La poussée de No Labels dans un Arizona très divisé alimente l’anxiété des démocrates face à un spoiler de Biden

Plus de 15 000 personnes en Arizona se sont inscrites pour rejoindre un nouveau parti politique proposant un éventuel « ticket d’unité » bipartisan contre Joe Biden et Donald Trump.

Même si ce chiffre est inférieur à la population de chacune des 40 plus grandes villes de l’État, il s’agit néanmoins d’un nombre suffisant pour faire basculer l’élection présidentielle dans un État charnière. Et cela inquiète ceux qui tentent d’empêcher Trump de remporter à nouveau la Maison Blanche.

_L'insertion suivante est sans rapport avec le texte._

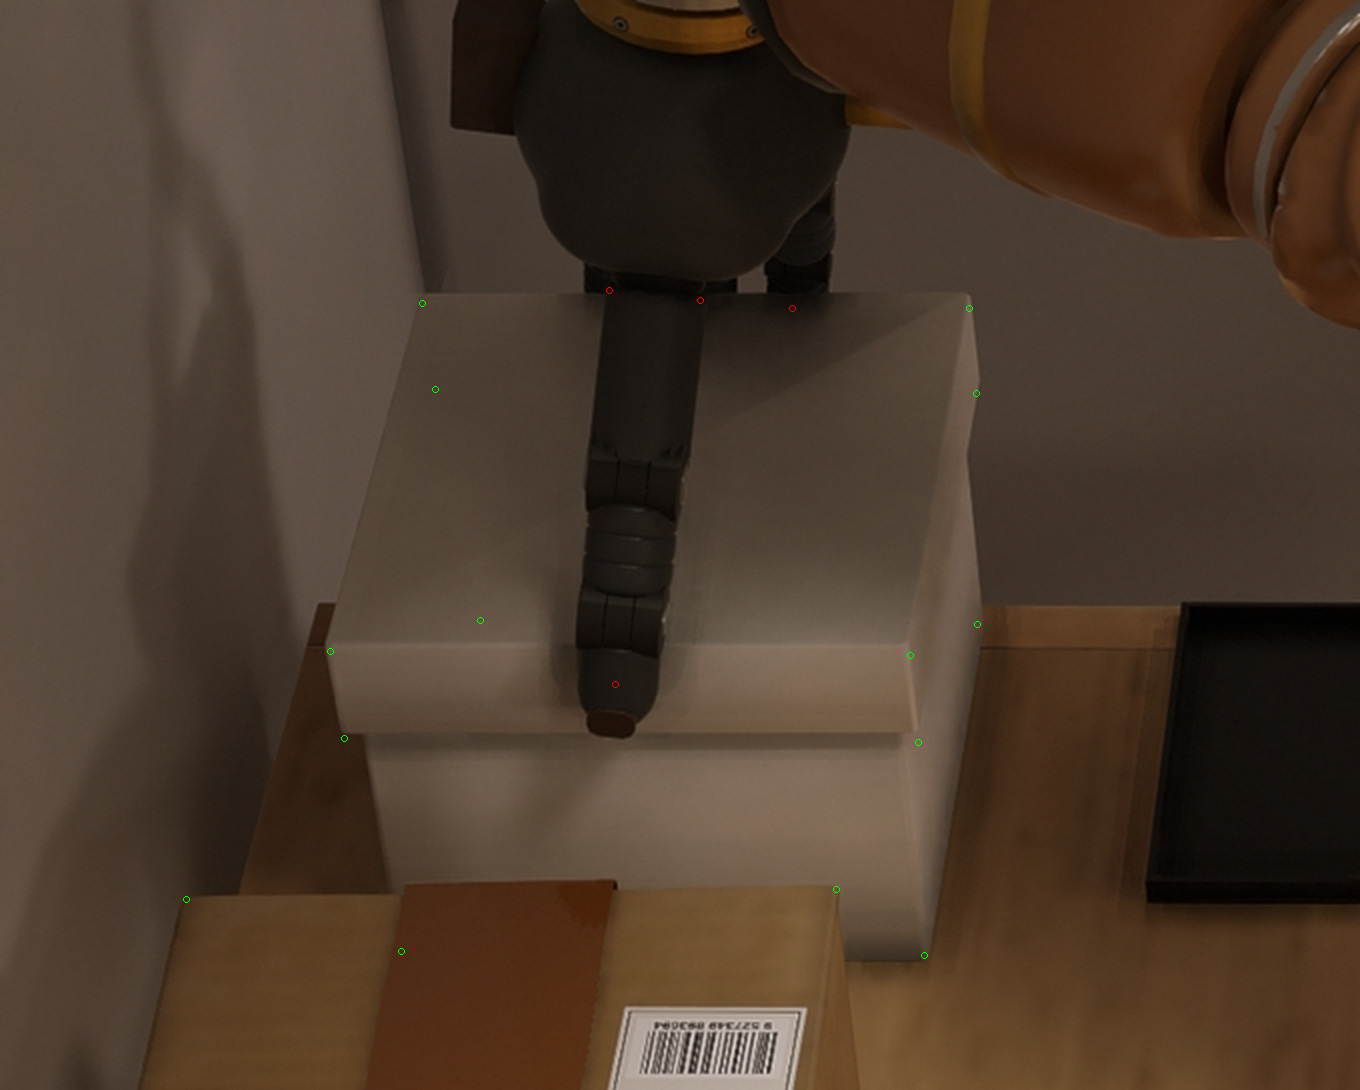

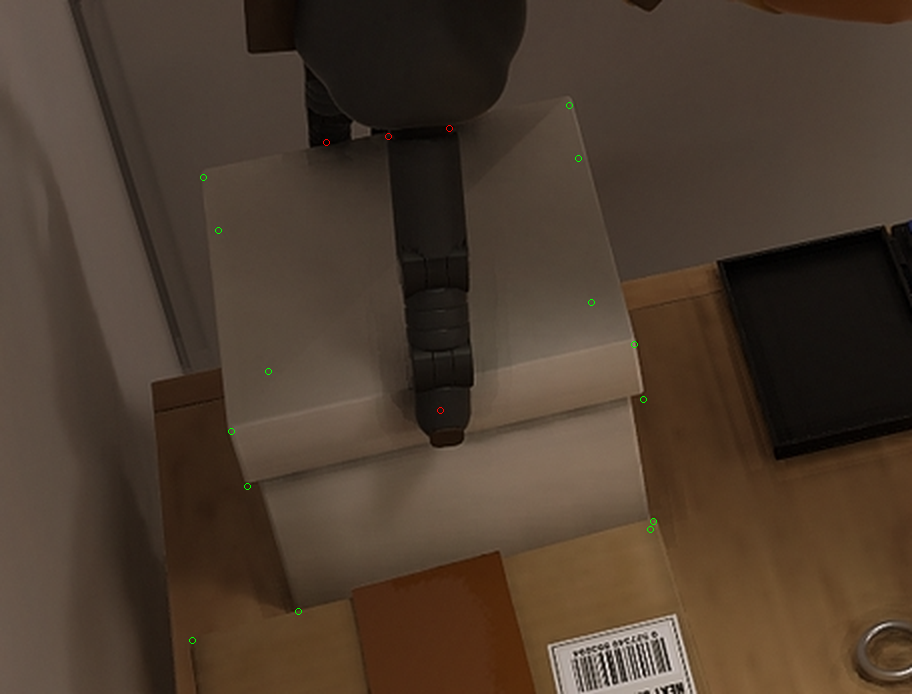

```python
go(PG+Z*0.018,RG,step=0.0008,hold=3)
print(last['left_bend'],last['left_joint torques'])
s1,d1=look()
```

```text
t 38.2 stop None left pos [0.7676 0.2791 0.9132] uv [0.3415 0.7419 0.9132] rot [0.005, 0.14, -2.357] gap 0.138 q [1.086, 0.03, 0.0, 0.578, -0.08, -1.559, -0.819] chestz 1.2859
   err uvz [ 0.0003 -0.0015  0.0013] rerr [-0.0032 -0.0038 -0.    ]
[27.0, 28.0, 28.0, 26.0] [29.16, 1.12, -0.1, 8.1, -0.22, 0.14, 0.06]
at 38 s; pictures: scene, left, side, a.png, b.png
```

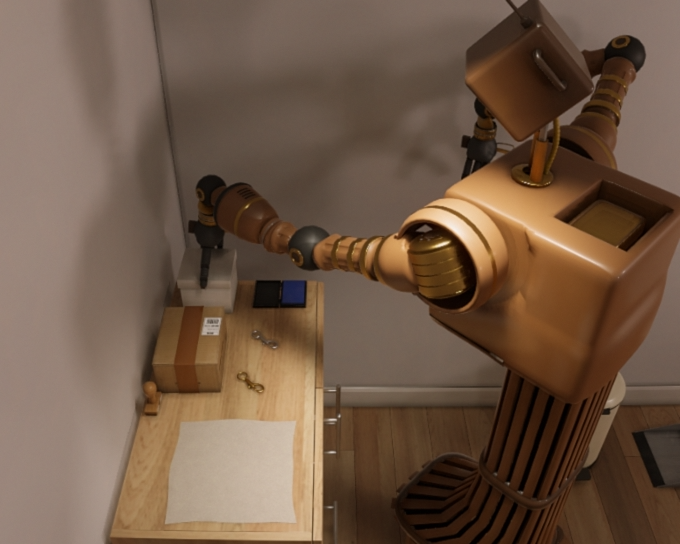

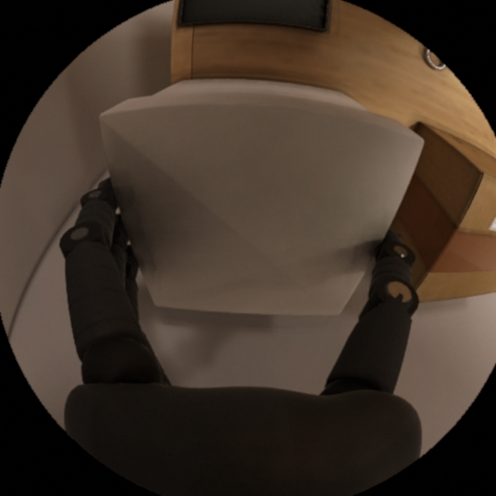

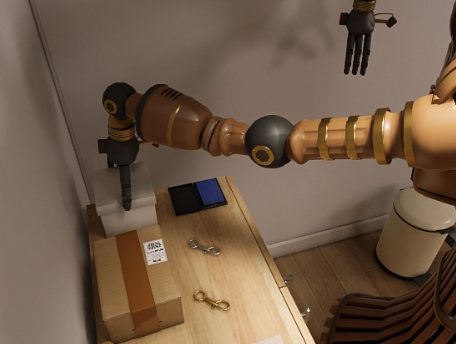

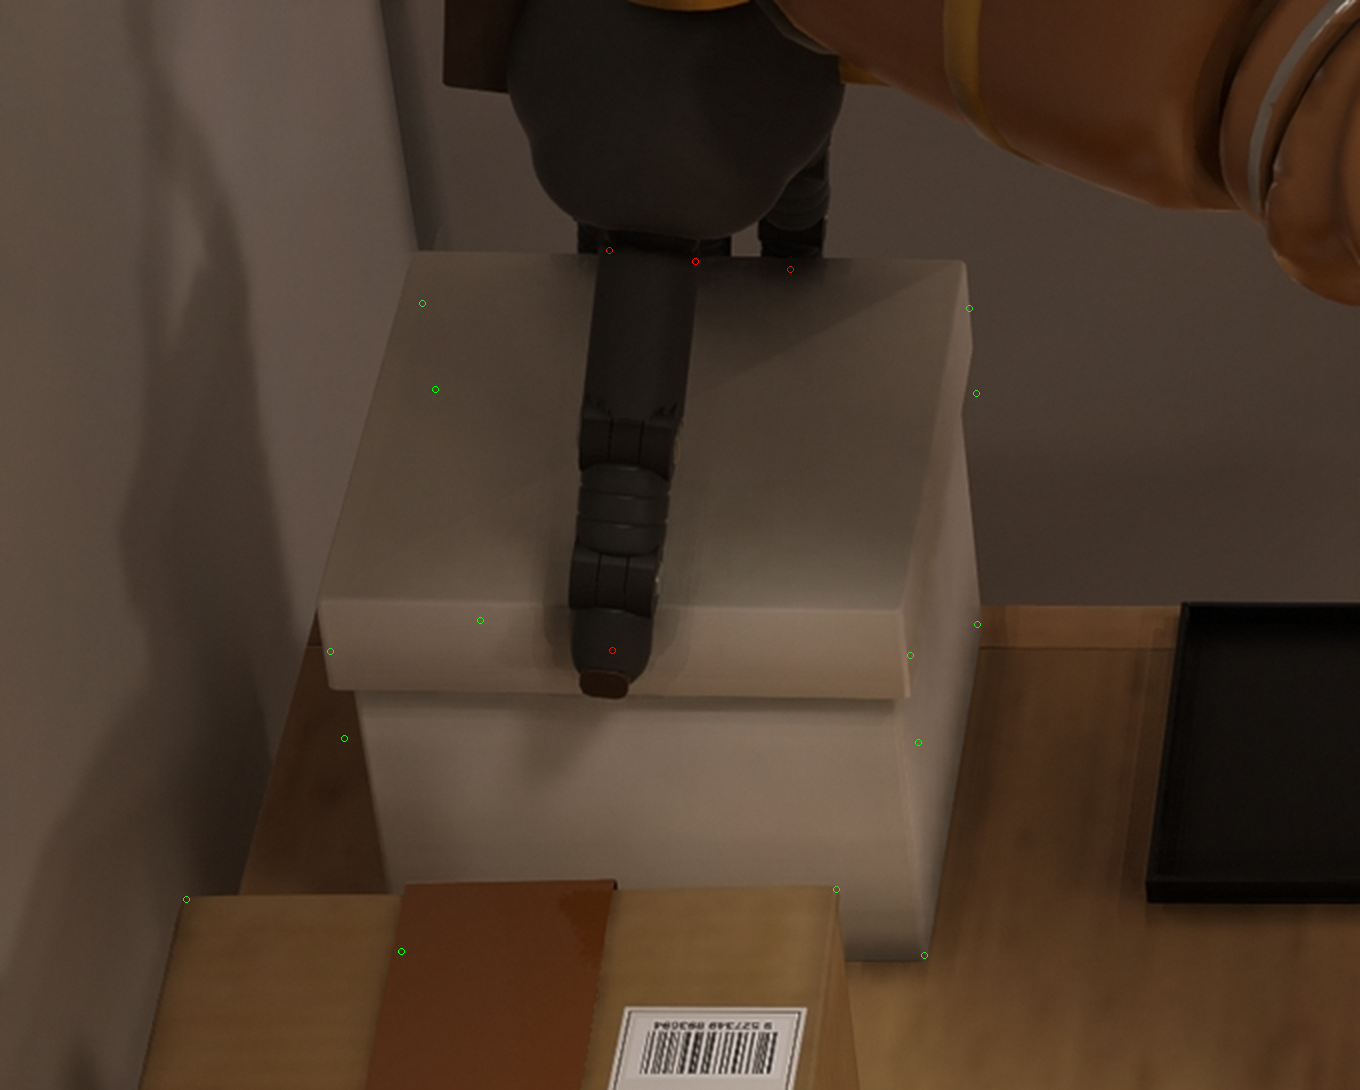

La poussée de No Labels dans un Arizona très divisé alimente l’anxiété des démocrates face à un spoiler de Biden

L’existence même du groupe No Labels attise l’inquiétude des démocrates quant aux chances de Trump face à un président sortant confronté à des questions sur son âge et son bilan. Même s’il ne s’est pas engagé à présenter des candidats à la présidence et à la vice-présidence, No Labels a déjà obtenu l’accès aux bulletins de vote en Arizona et dans 10 autres États. Ses organisateurs affirment qu’ils sont en passe d’atteindre 20 États d’ici la fin de cette année et la totalité des 50 États d’ici le jour du scrutin.

« S’ils ont sur le bulletin de vote quelqu’un qui est conçu pour rassembler le pays, cela éloigne clairement les voix de Joe Biden et n’éloigne pas les voix de Donald Trump », a déclaré Rodd McLeod, stratège démocrate en Arizona.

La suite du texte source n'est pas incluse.